Praktisch sieht das so aus: Wir haben im Dezember eine Crowdfunding-Plattform gestartet, wo wir interessierten Bürgern und freien Journalisten die Möglichkeit geben wollen, Geld zu generieren, um selbst Geschichten auszuarbeiten und zu veröffentlichen. Das ist klassisches Crowdfunding, wobei wir den Menschen versprechen, sie nicht nur beim Crowdfunding, sondern auch später beim Rechercheprozess zu begleiten. Der Reporter, der über Crowdfunding seine Geschichte ausarbeitet, bekommt einen CORRECT!V-Reporter zur Seite gestellt, mit dem er alles besprechen kann. Wenn jemand noch nie eine Auskunft nach dem Informationsfreiheitsgesetz eingeholt hat, kann er das bei uns lernen. Wir wollen Leute vor Ort ausbilden. Seit Monaten reisen wir durch ganz Deutschland und geben Workshops zum Informations- und Freiheitsgesetz. Die Themenpalette soll erweitert werden. Wir machen das meistens in Kooperationen mit Redaktionen in den Räumen, wo sich das anbietet. Und das bauen wir jetzt aus, indem wir das Bildungsangebot jetzt auch online aufbauen.
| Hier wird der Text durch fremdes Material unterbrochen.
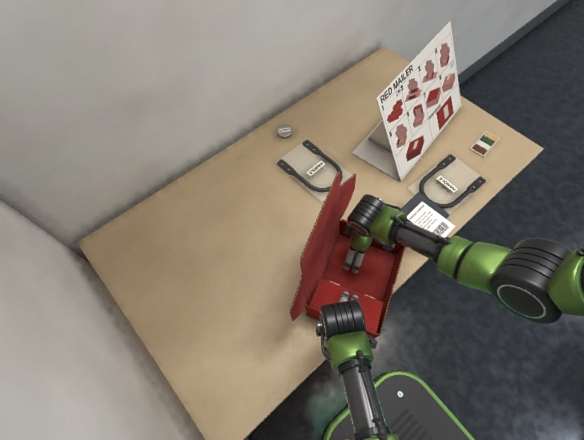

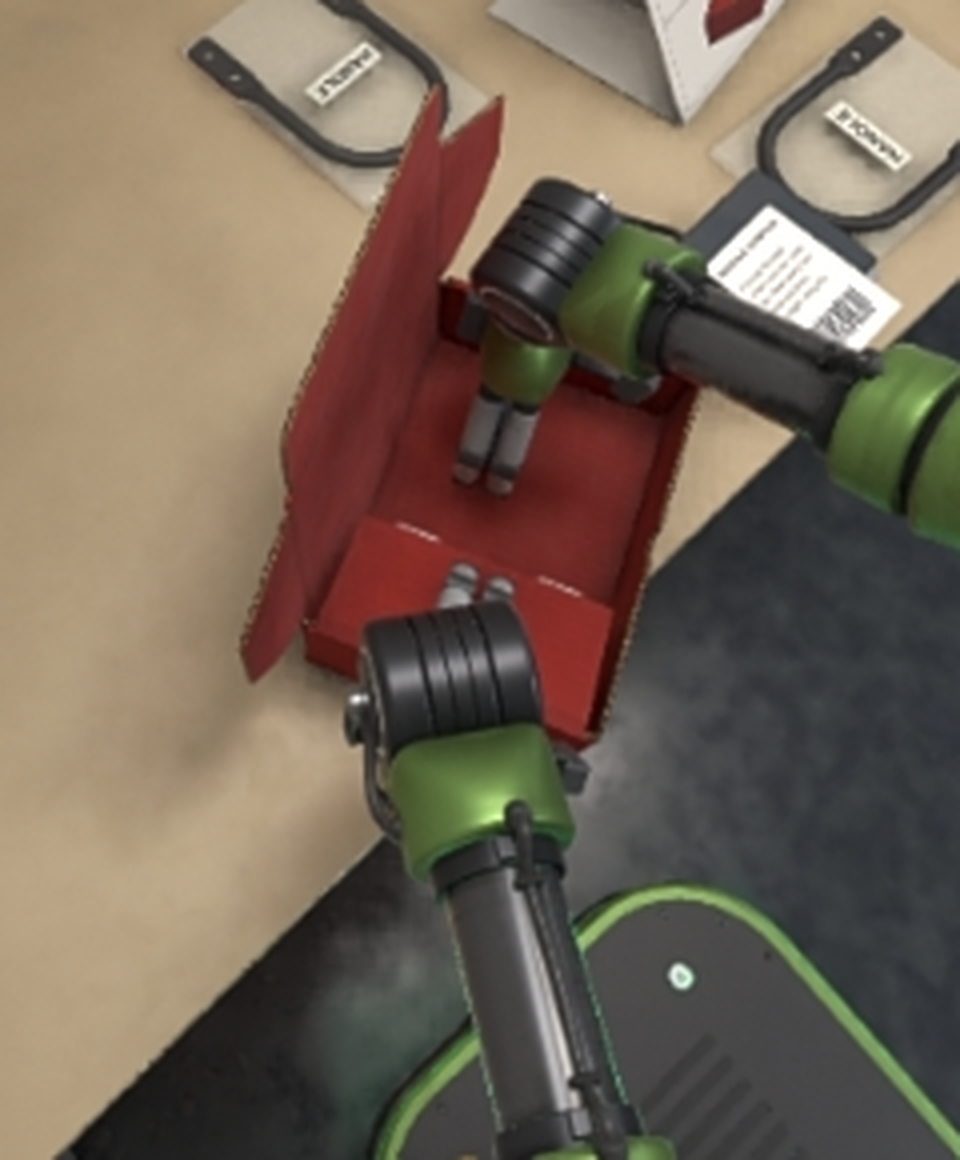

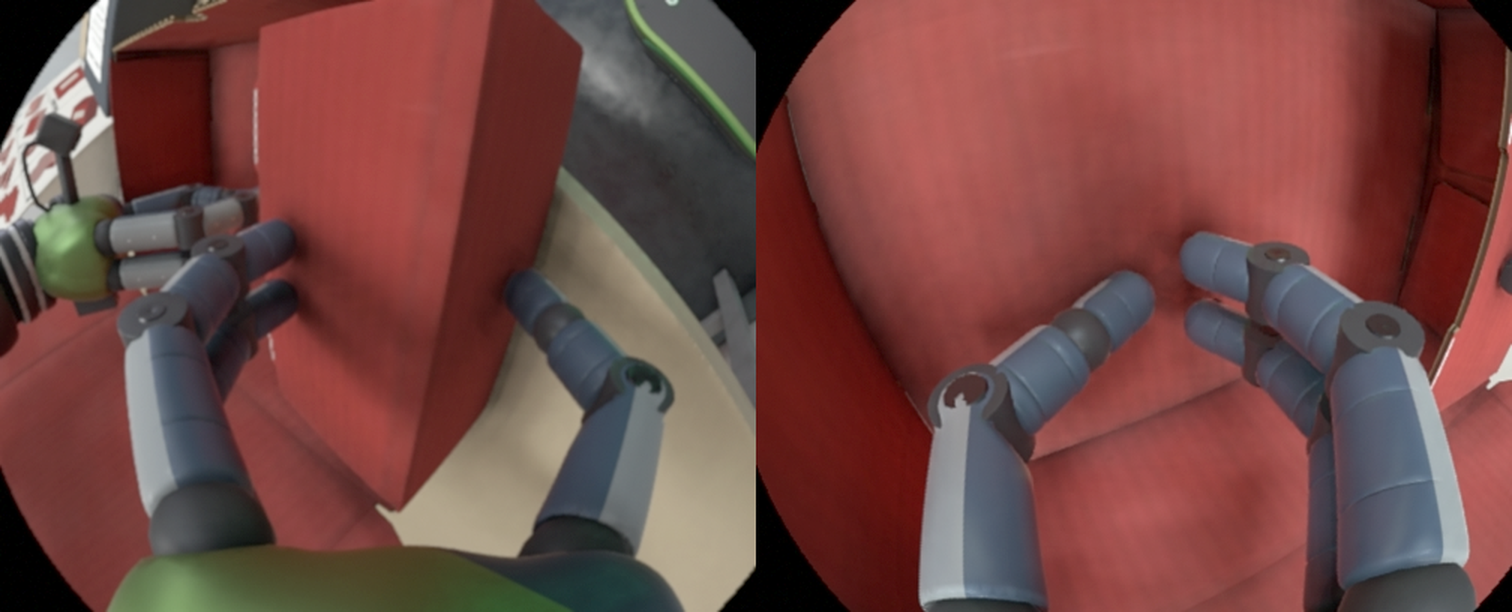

Es wird einen Online-Tutorial-Bereich geben, in dem unsere Reporter Video-Schulungen geben.

Und der letzte Punkt, an dem das ganz konkret wird, ist eine virtuelle Redaktion, die wir entwickeln. Das haben wir früh angekündigt und gehen das jetzt seit einigen Wochen konkret an. Das ist eine Vision, die bei CORRECT!V von Anfang mitschwang, wir möchten Raum schaffen für Recherchen, die von Anfang an offen stattfinden. Das geht nicht bei investigativen Recherchen, aber in vielen Fällen geht es. Beginnen möchten wir mit den Sparkassen, wir denken, da gibt es strukturelle Missstände, die immer mal wieder auftauchen. Auch wenn die Sparkassen im Bankensystem ein gutes Modell sind, denken wir, dass man viele Sachen verbessern könnte. Wir können uns nicht alle 417 Sparkassen allein anschauen. Dann könnten wir nur oberflächlich berichten. Besser ist es, wenn wir andere Menschen ausbilden, ihnen zeigen, was bei den Sparkassen grundsätzlich interessant sein könnte. Gibt es bei deiner Sparkasse auch jemanden, der eine Luxusrente kassieren möchte? Wir geben den Leuten Recherchefragen an die Hand, überprüfen das und sammeln die Ergebnisse in einem internen Community-Bereich und werden mit der Zeit mit der Community zusammen erste Geschichten veröffentlichen.